Non ci sono colori nelle luci di Maguy, solo bianco e nero in netta e impietosa successione. Il continuo alternarsi di luci e ombre – che costituisce uno dei motivi portanti dell’intera opera della Marin – è riproposto per tutti i settanta minuti in cui si articola la parabola di Faces: settanta minuti che, per la quantità di immagini offerte al pubblico, potrebbero dilatarsi per ore.
Netti sono anche i sentimenti veicolati da Faces: non c’è spazio per il patetismo o per romanticherie di sorta. La speranza non abita su quel palco. Tutto è assoluto, definito, a tratti feroce. E proprio per questo così terribilmente affascinante.
Poi c’è la contrapposizione individuo/gruppo. Se da un lato ogni azione è costruita per riportare in scena l’identità del singolo – i volti sugli schermi a fine spettacolo, la denuncia verso ogni forma di omologazione – allo stesso tempo è qui che si ritrova il senso più profondo dell’essere “compagnia”: la capacità di ascoltarsi, di lavorare come un corpo solo, di trasformarsi nel tassello di un mosaico più grande.

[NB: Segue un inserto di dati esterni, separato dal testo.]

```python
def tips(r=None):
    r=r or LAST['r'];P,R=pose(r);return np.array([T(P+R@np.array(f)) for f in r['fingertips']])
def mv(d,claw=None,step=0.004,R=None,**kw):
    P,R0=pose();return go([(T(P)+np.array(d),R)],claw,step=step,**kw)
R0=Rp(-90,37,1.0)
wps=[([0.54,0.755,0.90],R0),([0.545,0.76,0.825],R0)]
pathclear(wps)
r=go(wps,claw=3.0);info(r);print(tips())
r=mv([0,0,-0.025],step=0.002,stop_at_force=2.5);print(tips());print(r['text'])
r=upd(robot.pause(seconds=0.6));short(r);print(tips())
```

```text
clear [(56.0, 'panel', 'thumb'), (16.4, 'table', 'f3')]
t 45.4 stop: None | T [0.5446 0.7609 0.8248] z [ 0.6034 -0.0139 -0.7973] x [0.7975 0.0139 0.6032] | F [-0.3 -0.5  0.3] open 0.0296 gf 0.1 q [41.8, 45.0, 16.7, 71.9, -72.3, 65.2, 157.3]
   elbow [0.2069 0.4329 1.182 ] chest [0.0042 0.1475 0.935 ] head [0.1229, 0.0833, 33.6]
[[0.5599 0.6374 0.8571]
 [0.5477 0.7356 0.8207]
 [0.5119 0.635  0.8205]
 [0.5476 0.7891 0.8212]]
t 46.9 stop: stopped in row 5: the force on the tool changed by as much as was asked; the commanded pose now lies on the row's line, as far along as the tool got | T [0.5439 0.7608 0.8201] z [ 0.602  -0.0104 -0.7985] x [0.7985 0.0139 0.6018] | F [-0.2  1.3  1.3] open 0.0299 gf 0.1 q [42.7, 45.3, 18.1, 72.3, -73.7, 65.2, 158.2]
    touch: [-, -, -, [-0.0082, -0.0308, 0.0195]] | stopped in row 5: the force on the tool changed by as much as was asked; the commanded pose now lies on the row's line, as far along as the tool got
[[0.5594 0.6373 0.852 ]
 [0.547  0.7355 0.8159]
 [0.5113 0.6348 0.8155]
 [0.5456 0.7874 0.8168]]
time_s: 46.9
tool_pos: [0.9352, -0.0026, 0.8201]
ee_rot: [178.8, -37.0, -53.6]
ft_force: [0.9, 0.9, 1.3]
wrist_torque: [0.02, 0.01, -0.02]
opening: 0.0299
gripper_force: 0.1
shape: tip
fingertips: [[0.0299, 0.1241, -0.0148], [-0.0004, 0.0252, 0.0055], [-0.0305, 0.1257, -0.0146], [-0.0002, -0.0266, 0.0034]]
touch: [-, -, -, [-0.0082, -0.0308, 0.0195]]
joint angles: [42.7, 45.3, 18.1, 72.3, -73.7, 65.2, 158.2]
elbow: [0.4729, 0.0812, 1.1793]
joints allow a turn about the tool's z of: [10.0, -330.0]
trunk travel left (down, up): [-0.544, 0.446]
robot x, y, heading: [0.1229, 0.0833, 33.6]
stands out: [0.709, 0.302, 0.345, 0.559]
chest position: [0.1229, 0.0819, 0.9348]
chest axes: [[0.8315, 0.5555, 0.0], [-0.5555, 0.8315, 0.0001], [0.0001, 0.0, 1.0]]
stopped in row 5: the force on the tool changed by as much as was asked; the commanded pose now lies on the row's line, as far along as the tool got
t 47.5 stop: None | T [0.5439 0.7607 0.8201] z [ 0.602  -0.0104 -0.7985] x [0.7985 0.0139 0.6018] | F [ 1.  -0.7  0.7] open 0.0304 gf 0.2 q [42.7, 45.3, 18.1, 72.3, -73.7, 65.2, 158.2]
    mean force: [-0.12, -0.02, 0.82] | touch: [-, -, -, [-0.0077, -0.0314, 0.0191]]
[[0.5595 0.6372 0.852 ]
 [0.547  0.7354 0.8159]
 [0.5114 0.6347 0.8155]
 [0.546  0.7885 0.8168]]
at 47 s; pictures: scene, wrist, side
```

Senza contare poi gli innumerevoli accorgimenti messi in atto dalla coreografa per moltiplicare le figure: dalla presenza, in fondo alla scena, di un enorme specchio riflettente, ai quattro schermi laterali – due per parte – che mostrano angolature differenti rispetto alla visione centrale, passando ovviamente per i continui travestimenti dei ballerini, quelle maschere o “facce” che si disegnano addosso e dietro cui nascondo la loro vera identità.
In questo composito caleidoscopio, si innestano perfettamente le dissonanti musiche di Denis Mariotte, seconda anima della compagnia e co-ideatore di Faces. Denis è l’altra faccia di Maguy e i lavori di quest’ultima non potrebbero essere tali senza il suo contributo. Quelle da lui proposte sono vere e proprie suggestioni sonore – fatte di rumori, frizioni, boati – che scandiscono il tempo della luce e rimbalzano sullo spettatore con una violenza estremamente efficace.

Cosa rimane alla fine dello spettacolo? Sicuramente la consapevolezza dell’incontenibile forza creativa della Marin e la curiosità di vedere presto le altre forme in cui essa si è incarnata. Ma non è tutto.
Più di ogni altra cosa restano scolpiti nella memoria i quadri che la coreografa francese ci regala; uno su tutti, la girandola che, a ogni passaggio luce/buio, si accresce di nuove elementi, secondo la formula del tableau vivant comune alle altre composizioni, ma con una differenza di fondo: la sua perfetta immobilità è in grado di restituire, prepotentemente, l’idea del movimento puro.
Cosa potrebbe dirsi danza più di questo?

Dopo l’imponente e maestoso Faces, la retrospettiva che il Festival d’Automne dedica a Maguy Marin, ha presentato Nocturnes, lo spettacolo ideale per rappresentare quella che Emmanuel Demarcy-Mota – direttore artistico del Festival – ha definito «une œuvre aux constellations multiples».
Concepito e realizzato insieme al suo compagno di vita e di lavoro, Denis Mariotte, questa seconda creazione presenta caratteri del tutto differenti rispetto a quella che ha aperto la monografia sulla coreografa francese.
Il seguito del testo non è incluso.